Tax and property
There are a variety of taxes and other imposts involved in property development and/or investment. This may include:
- duty and GST on the acquisition of the property;
- land tax whilst holding the property; and
- income tax and GST on the eventual sale of the property.
How you are taxed is an important input into any meaningful feasibility study, as is the timing of these outgoings in order to accurately forecast cashflows and/or debt drawdowns.
Tax issues for property developers
Property developers are generally taxed under the trading stock regime or under ordinary income/revenue rules.
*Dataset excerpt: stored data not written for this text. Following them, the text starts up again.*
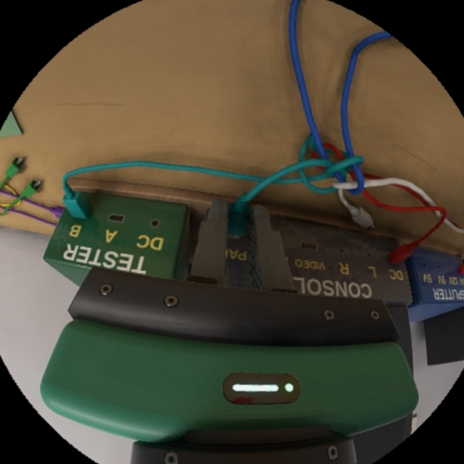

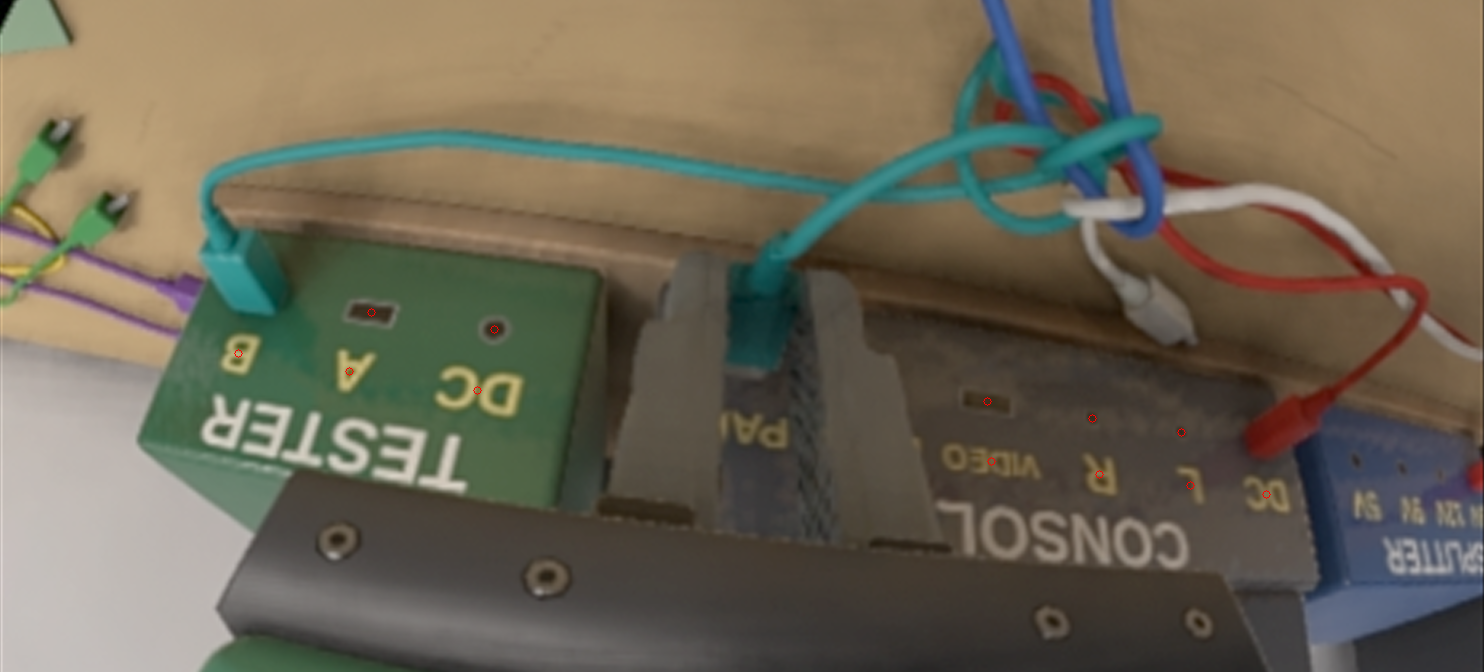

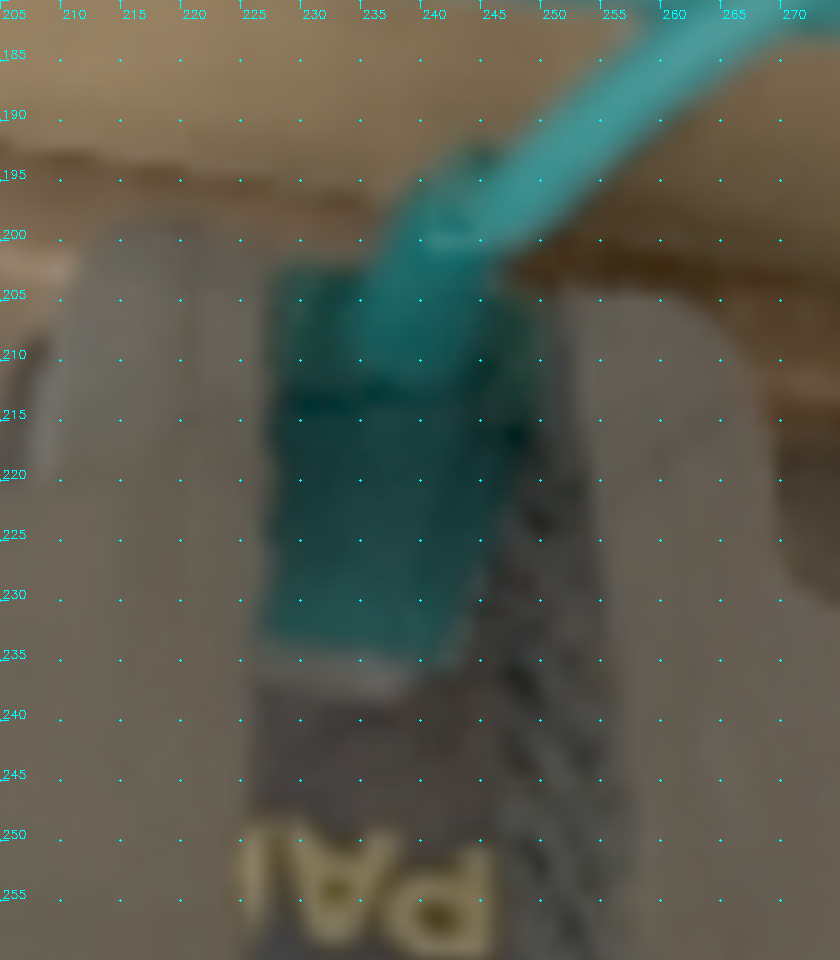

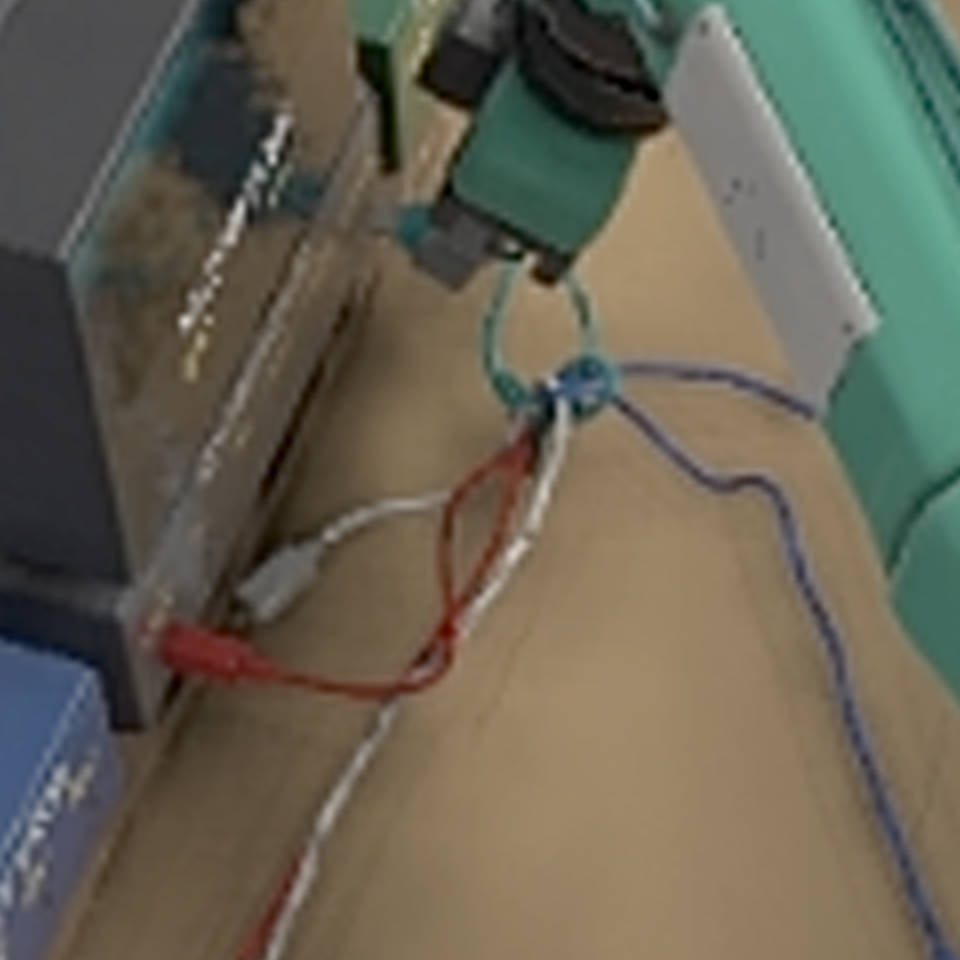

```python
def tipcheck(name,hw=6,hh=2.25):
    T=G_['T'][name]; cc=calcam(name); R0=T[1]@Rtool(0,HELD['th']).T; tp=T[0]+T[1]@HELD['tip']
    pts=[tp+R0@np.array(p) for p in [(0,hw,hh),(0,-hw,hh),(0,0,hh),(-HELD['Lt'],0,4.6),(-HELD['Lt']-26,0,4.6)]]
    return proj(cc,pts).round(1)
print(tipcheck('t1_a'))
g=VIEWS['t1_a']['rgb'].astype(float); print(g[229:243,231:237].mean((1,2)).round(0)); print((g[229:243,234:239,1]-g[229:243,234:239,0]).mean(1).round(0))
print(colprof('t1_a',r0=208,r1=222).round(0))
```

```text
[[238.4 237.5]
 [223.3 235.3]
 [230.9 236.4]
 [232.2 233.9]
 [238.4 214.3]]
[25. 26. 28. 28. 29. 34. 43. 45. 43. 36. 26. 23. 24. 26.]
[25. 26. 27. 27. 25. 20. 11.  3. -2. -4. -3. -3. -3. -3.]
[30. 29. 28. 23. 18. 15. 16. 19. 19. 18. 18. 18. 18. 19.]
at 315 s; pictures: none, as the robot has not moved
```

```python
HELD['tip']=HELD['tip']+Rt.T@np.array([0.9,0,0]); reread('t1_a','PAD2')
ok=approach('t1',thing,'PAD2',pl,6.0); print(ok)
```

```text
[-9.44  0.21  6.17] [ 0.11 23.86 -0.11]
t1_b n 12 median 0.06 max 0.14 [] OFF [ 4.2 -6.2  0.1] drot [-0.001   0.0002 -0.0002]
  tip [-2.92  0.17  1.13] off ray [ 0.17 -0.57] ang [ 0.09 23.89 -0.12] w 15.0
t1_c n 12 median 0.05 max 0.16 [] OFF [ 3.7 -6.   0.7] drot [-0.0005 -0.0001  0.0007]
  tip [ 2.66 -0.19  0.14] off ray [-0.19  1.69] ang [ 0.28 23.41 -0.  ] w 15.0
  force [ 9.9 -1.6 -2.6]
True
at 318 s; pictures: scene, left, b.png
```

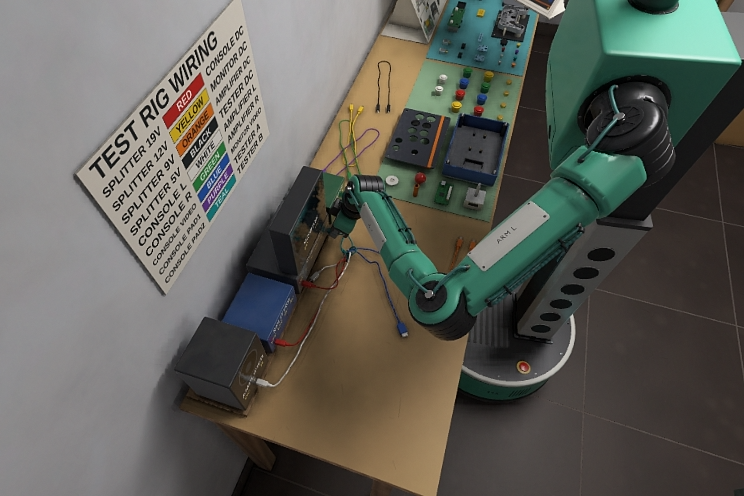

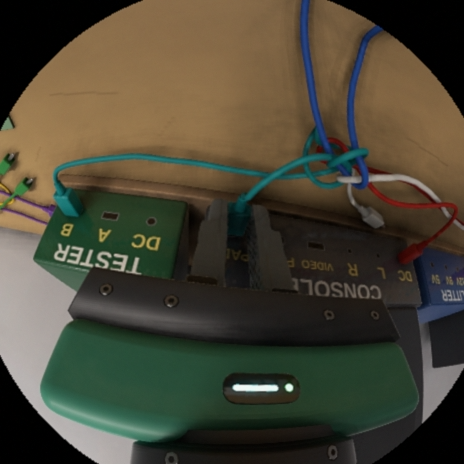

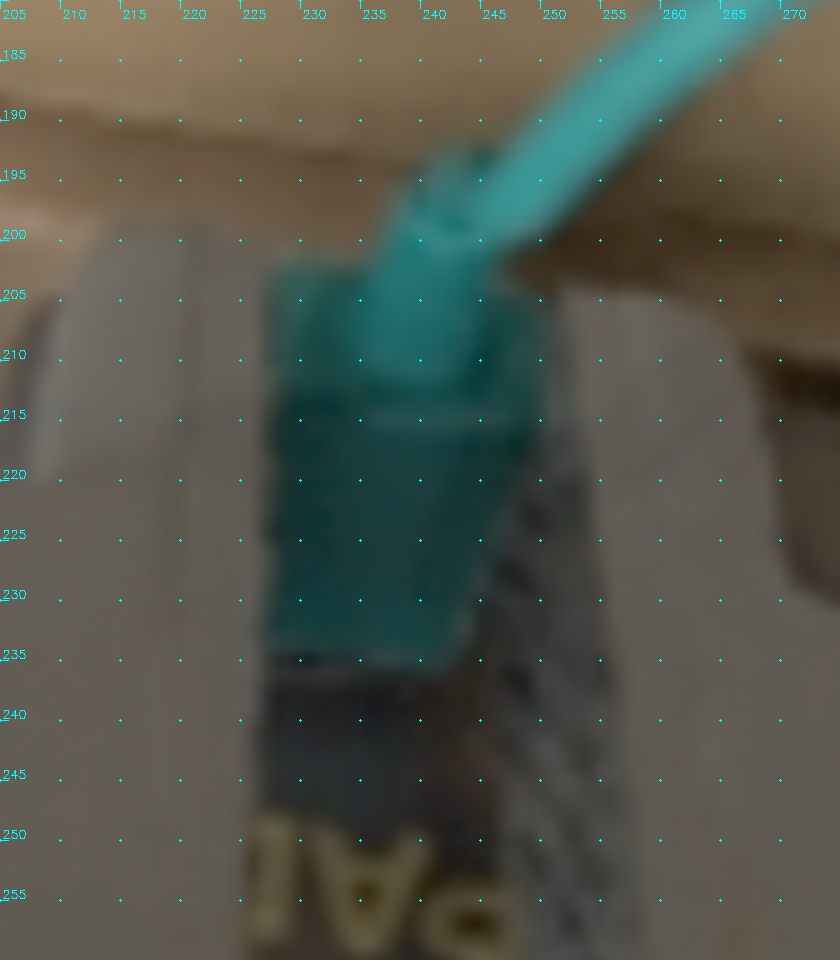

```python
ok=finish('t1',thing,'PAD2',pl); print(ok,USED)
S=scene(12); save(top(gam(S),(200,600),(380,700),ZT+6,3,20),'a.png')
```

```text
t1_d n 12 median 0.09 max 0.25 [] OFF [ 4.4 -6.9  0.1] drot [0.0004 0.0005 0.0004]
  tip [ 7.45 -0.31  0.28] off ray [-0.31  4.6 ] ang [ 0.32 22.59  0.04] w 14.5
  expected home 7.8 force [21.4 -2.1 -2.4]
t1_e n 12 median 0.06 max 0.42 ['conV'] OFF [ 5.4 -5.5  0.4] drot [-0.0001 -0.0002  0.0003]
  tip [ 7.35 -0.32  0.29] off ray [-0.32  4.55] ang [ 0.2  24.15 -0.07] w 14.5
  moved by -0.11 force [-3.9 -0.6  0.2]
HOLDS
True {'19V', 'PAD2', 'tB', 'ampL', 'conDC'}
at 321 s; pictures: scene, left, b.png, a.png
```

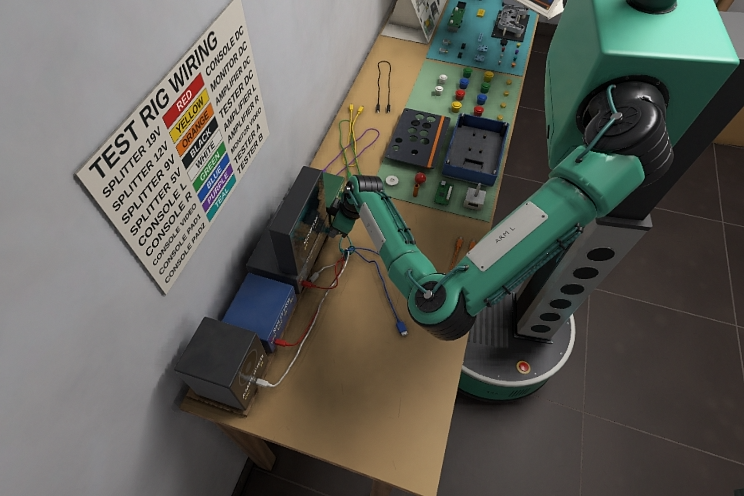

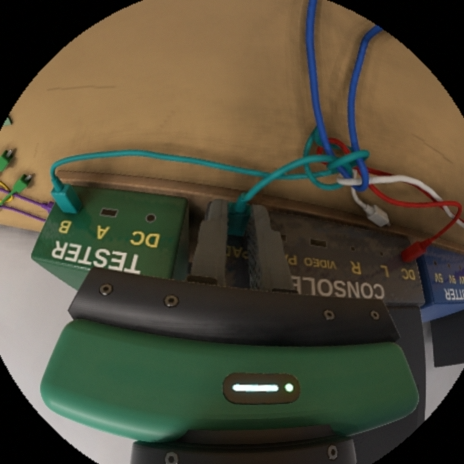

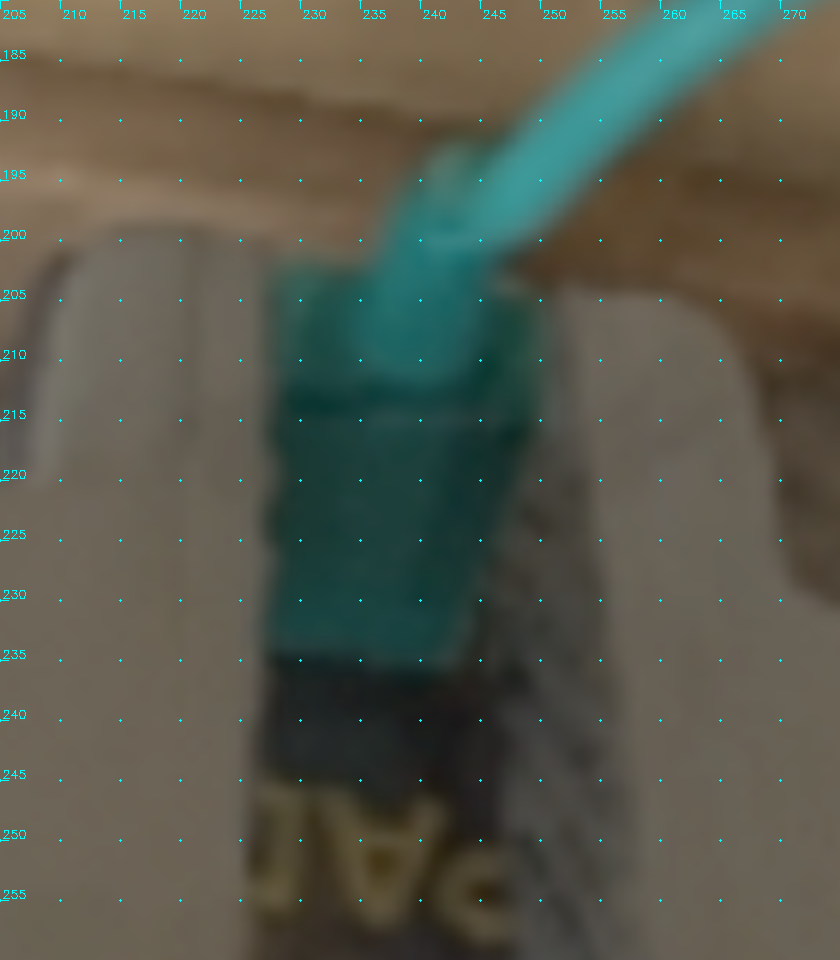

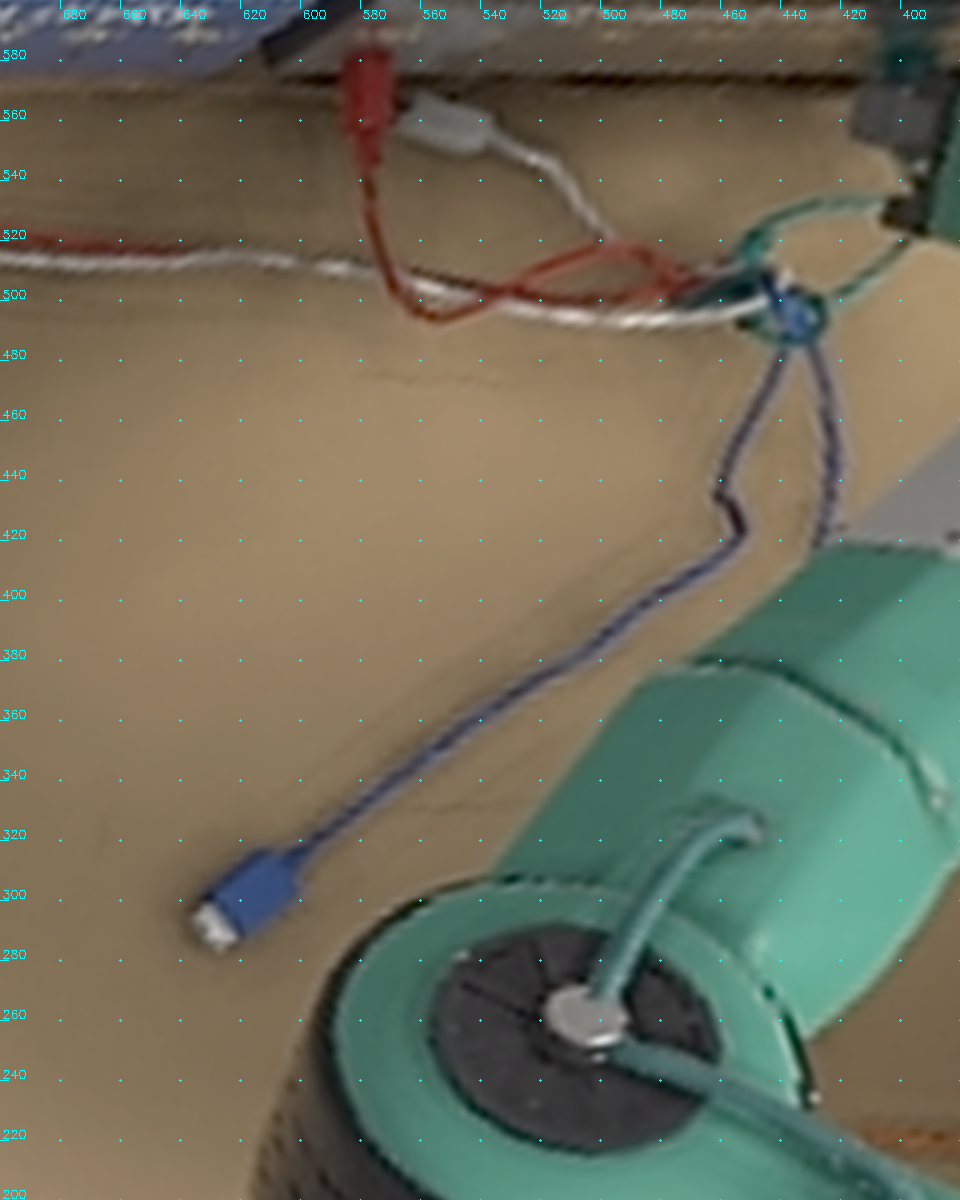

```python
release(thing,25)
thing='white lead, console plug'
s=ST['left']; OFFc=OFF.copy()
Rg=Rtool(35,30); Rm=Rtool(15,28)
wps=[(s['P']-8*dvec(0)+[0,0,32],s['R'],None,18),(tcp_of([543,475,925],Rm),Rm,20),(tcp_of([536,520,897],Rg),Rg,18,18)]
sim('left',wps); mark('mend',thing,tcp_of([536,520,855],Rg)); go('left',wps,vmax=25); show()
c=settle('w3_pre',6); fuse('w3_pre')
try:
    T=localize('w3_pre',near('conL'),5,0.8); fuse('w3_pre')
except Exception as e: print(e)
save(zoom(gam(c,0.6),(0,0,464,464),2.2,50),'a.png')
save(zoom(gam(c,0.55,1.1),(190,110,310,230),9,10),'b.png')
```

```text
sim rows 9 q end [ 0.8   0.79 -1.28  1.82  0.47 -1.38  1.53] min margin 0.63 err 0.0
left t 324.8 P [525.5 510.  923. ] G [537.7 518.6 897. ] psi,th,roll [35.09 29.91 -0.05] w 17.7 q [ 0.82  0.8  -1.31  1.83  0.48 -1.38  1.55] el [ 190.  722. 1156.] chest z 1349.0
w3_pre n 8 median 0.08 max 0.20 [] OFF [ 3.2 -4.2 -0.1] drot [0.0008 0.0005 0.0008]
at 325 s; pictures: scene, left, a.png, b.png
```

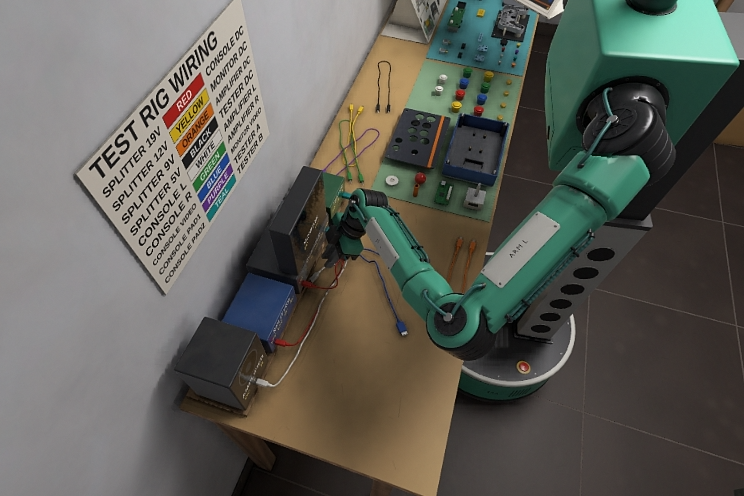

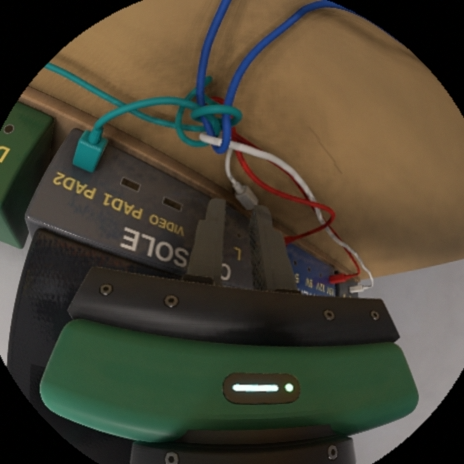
As such, the choice of structure is important, particularly in order to adopt a structure that provides a measure of asset protection and the ability to trap surplus profits not required for personal reasons in a tax-effective manner ready for re-deployment into the next project.
Tax issues for property investors
With property investors, the choice of structure is equally important as the financial feasibility, for example, given Australia’s house prices and rental yields, many investment properties are negatively geared, however, notwithstanding the asset protection and distribution flexibility of a discretionary trust:
- any losses are trapped in the trust and cannot be distributed out to the beneficiaries to offset their income from other sources (although they may be carried forward subject to loss testing rules);
- in NSW, they are not eligible for the land tax-free threshold (meaning that they pay land tax from the first $1) which can increase the negative gearing losses which has to be funded from other sources.
Understanding these structuring issues, the tax and duty issues unique to each and how they impact you in your particular circumstances is the key to identifying which one suits you and why.”